Because of the adult moths’ preference for dark areas, you may not easily notice a clothing moth infestation. Often the first sign a homeowner notices is the damage to clothing when they are going through their closets or unpacking stored clothing boxes from an attic or basement. If you notice several patchy areas on stored fabrics or holes that are completely through the fabric, it is likely that you have a clothing moth infestation.

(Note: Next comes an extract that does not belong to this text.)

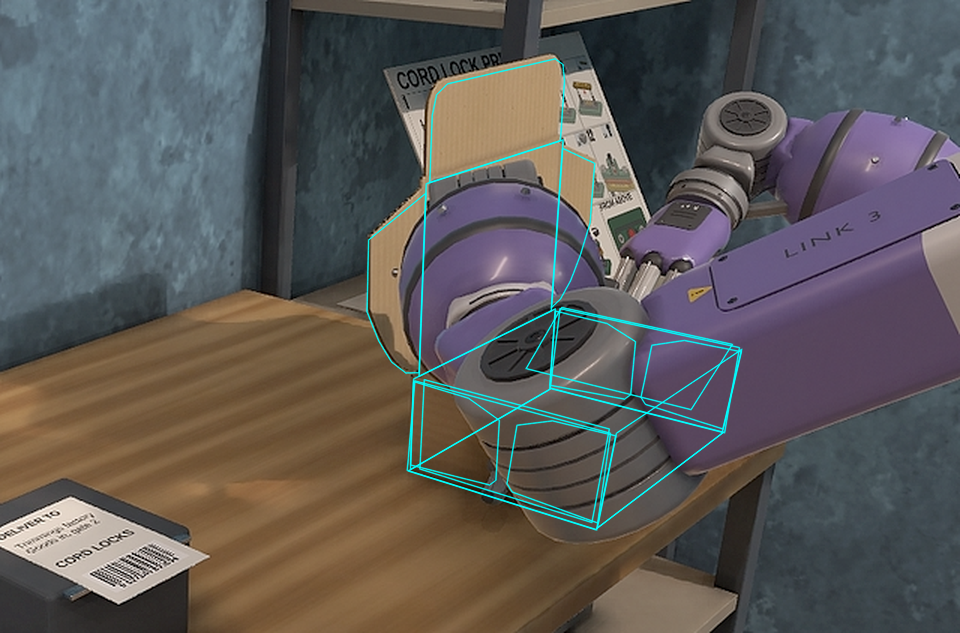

Dealing with an infestation may be difficult as the larvae do not always stay near their original hatching point and may have traveled throughout the home to find food sources. A thorough housecleaning and investigation of closets, carpets, and stored boxes may help to identify the sources of your infestation. Rid your home of infected items if they are damaged beyond use or for washable fabrics that must be saved, a thorough cleansing in hot water can kill off the pests at all life stages. If you still see signs of infestation after cleaning, you may require some form of insecticide to rid yourself of the problem. Large scale infestations may require the services of a pest control professional to eliminate the problem. Once rid of the infestation, keep up good housecleaning routines and be sure to store fabrics only after they have been thoroughly washed so that the clothing moth larvae find them less attractive as food sources.
Clothing moths are not germ and disease carriers so pose little health concern. You may be a bit disgusted by the infestation, but it is generally just a nuisance to get rid of in your home and not a source of danger for you or your family.